O que sobrou de Yassine foi levado às pressas para o hospital al-Shifa, mas sem nenhuma esperança de conseguir salvá-lo. Considerando o estado de sua cadeira de rodas, era óbio que ele também devia estar em pedaços.
Logo que sua morte foi anunciada, a Autoridade Palestina declarou três dias de luto oficial e fechou as escolas.
Em Gaza, Ismail Haniyeh (atual líder do Hamas na Faixa) disse "This is the moment Sheikh Yassin dreamed about. Ariel Sharon opened the gates of hell."
A palavra vingança emergiu dos 200 mil gazauís que seguiram o funeral, mas também dos ausentes, na Faixa e na Cisjordânia. E pela primeira vez desde sua criação, o Hamas foi eleito o partido mais popular da Palestina nos territórios ocupados.
Ultrapassou o Fatah até na Cisjordânia.
Ariel Sharon conseguiu com um assassinato neutralizar todo o trabalho de conciliação de Yasser Arafat, alienar o Fatah e sabotar como queria as negociações de paz.
O novo dirigente do Hamas, Abdel Aziz Rantissi (à direita com o sheikh), já deu o tom de sua liderança em um serviço religioso dedicado a Yassine: "The Israelis will not know security... We will fight them until the liberation of Palestine, the whole of Palestine." E dirigiu-se publicamente à ala militar do partido: "The door is open for you to strike all places, all the time and using all means."
Shaul Mofaz, o Ministro da Defesa de Israel, rotulara Yassine de "Palestinien Bin Laden" a fim de demonizá-lo e facilitar a solidariedade dos EUA, mas desta vez até Bush considerou que Ariel Sharon fora longe demais.

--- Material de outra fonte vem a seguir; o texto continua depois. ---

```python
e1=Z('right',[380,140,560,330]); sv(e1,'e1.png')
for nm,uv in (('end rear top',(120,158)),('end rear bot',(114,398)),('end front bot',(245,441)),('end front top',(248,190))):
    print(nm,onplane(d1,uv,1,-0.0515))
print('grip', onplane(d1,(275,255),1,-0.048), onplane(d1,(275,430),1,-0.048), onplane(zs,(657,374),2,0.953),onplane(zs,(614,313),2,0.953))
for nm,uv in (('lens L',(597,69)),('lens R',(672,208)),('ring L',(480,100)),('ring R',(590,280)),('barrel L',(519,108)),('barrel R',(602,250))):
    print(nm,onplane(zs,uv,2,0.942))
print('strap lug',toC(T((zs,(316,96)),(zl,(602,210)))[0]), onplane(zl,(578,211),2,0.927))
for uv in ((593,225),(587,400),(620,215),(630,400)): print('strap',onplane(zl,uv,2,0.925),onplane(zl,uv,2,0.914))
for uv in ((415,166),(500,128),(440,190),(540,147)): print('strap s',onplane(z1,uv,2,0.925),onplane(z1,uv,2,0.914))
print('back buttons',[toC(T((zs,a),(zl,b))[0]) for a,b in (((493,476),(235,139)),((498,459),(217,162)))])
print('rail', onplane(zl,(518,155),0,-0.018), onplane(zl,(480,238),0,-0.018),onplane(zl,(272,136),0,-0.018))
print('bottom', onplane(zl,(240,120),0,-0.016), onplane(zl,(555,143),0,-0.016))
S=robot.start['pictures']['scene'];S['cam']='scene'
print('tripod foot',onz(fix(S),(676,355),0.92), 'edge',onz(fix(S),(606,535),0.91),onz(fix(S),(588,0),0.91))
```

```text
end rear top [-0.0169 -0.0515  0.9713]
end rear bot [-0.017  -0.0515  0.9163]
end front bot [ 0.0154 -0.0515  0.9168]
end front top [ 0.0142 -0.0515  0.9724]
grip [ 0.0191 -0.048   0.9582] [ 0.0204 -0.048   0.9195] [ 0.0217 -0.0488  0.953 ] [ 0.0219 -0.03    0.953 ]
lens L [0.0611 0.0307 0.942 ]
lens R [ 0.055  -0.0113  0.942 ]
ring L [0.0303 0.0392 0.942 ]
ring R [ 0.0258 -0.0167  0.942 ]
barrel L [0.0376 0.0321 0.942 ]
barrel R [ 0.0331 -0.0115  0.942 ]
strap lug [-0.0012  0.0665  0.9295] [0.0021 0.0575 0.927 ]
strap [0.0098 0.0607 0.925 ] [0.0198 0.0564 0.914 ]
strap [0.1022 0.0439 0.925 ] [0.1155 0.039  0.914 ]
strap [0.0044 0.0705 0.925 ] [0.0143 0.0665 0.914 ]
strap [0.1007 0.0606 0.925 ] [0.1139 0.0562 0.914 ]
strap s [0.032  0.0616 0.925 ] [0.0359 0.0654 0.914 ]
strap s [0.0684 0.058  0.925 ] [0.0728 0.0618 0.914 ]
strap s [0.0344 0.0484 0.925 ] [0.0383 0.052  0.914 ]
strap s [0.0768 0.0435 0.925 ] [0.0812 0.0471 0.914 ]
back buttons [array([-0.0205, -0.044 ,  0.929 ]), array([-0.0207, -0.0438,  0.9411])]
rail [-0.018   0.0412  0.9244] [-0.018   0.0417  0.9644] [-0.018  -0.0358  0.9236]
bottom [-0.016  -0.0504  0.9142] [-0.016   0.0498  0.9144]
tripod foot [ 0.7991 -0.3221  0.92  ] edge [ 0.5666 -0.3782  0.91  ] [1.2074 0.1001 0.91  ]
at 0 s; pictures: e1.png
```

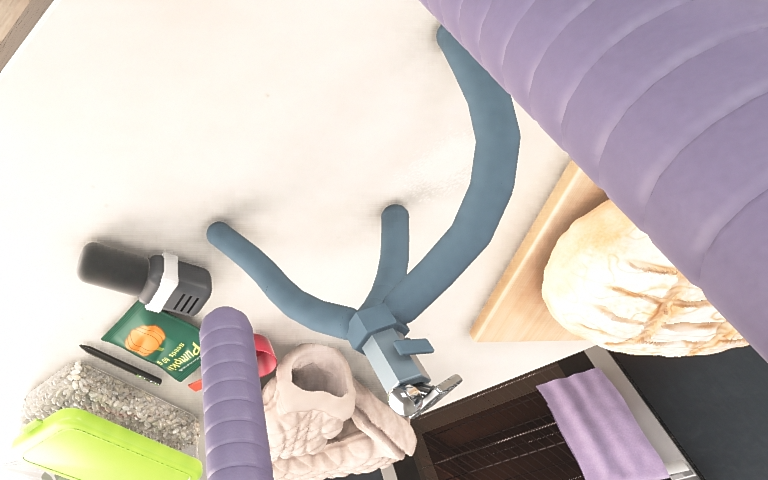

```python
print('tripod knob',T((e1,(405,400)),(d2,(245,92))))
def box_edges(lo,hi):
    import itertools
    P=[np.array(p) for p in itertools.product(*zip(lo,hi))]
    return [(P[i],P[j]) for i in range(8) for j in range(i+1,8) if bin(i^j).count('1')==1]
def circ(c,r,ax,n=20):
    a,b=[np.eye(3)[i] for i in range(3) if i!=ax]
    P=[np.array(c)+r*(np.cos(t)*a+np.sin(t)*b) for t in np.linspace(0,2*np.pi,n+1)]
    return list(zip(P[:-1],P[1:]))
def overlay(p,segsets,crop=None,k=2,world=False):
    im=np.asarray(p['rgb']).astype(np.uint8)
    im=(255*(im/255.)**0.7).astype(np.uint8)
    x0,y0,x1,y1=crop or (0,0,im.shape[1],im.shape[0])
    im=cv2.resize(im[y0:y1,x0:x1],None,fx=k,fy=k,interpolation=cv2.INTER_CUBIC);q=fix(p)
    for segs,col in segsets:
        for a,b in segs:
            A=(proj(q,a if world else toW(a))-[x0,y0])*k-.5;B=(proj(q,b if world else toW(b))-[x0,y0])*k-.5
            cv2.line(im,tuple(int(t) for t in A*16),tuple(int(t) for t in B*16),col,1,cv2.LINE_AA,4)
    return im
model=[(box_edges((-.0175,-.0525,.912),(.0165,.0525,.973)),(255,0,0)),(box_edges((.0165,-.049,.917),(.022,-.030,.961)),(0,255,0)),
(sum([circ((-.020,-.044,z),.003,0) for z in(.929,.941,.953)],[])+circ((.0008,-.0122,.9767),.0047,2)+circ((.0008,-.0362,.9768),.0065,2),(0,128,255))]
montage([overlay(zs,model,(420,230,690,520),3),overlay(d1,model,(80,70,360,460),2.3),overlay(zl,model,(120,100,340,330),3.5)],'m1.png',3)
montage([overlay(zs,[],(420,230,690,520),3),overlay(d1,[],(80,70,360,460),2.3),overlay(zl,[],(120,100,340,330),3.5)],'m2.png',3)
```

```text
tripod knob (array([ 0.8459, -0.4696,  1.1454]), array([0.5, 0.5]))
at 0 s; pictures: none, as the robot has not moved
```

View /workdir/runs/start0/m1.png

aliás, nem a classe política israelense foi unânime na aprovação da medida extrema. O próprio Ministro io Interior Avraham Poraz, centrista do Partido Shinui, disse que achava que este assassinato "was a bad idea because I am afraid of a revenge coming from the Palestinian side, from the Hamas side."
Enfim, até Shimon Peres, o homem de duas caras que era na época o líder do moderado Labour Party, disse temer que o assassinato "could lead to an escalation of terror."

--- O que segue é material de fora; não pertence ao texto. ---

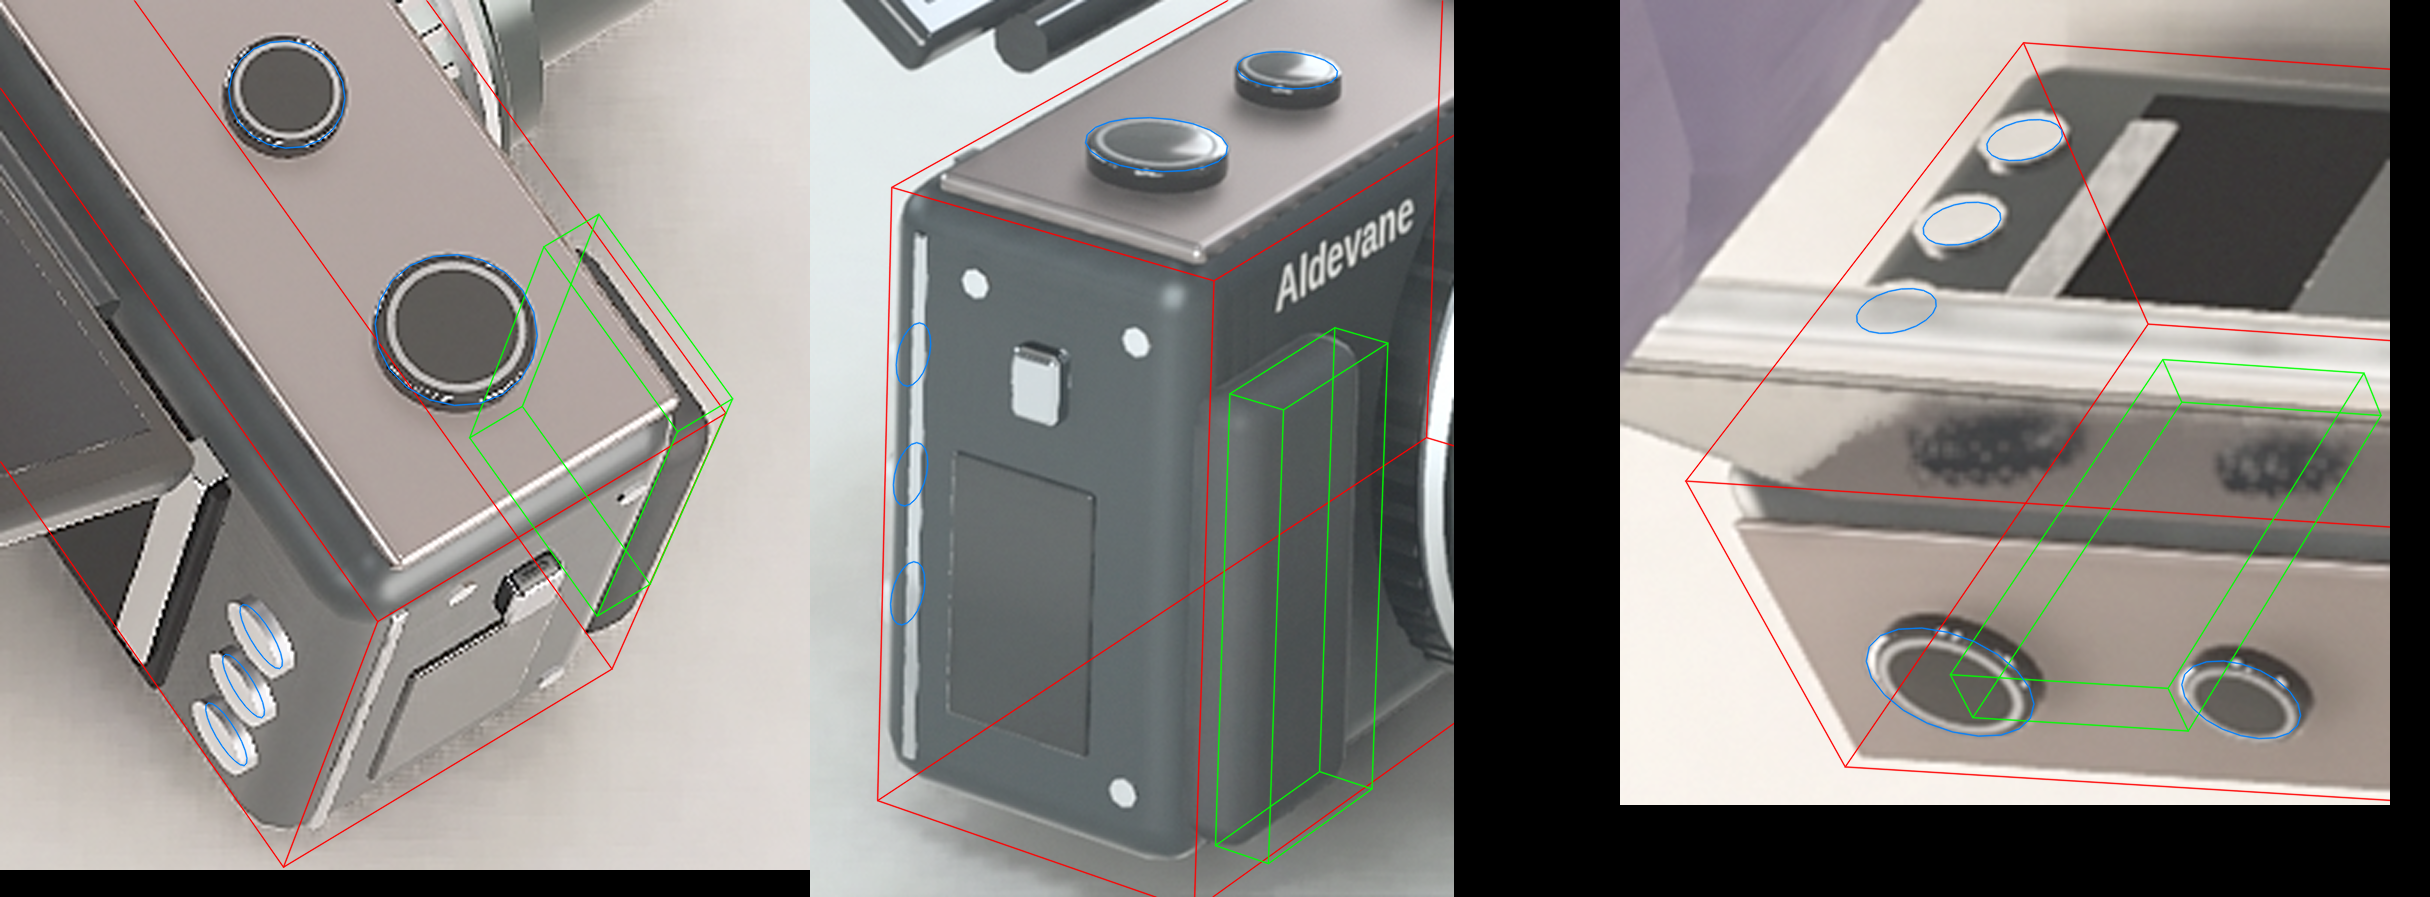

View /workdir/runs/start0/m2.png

"The assassination itself  is an act of terror", disse em alto e bom som um ativista pacifista israelense.
A comunidade internacional em peso condenou o assassinato. Começando por Kofi Annan, então secretário geral das Nações Unidas.
A Comissão de Direitos Humanos da ONU votou uma Resolução também reprovando, como a Liga Àrabe e a União Africana.
Um rascunho condenando a execução sumária de Yassine e dos outros oito palestinos assim como todo ato terrorista contra civis foi apresentada ao Conselho de Segurança.
Os Estados Unidos a vetaram, mesmo que com o veto admitissem, por ingenuidade ou arrogância, o terrorismo de Estado que Israel fazia e de cujo crime era apriorísticamente exonerado.
O embaixador dos EUA "explicou" que a Resolução, para ser aprovada, tinha de nomear o Hamas explicitamente por causa dos atentados no porto de Ashdod. Isentando assim por omissão Israel por seus atentados diários.
O comunicado que o embaixador estadunidense John Negroponte leu no Conselho de Segurança das Nações Unidas dizia que "The killing of Sheikh Yassin has escalated tensions in Gaza and the greater Middle East, and sets back our effort to resume progress towards peace. However, events must be considered in their context and as we consider the killing of Sheikh Yassin, we must keep in mind the facts. Sheikh Ahmed Yassin was the leader of a terrorist organization, one which has proudly taken credit for indiscriminate attacks against civilians, including most recently an attack last week in the Port of Ashdod, which left 10 Israelis dead. He preached hatred, and glorified suicide bombings of buses, restaurants, and cafes. Yassin was opposed to the existence of the State of Israel, and actively sought to undermine a two-state solution in the Middle East."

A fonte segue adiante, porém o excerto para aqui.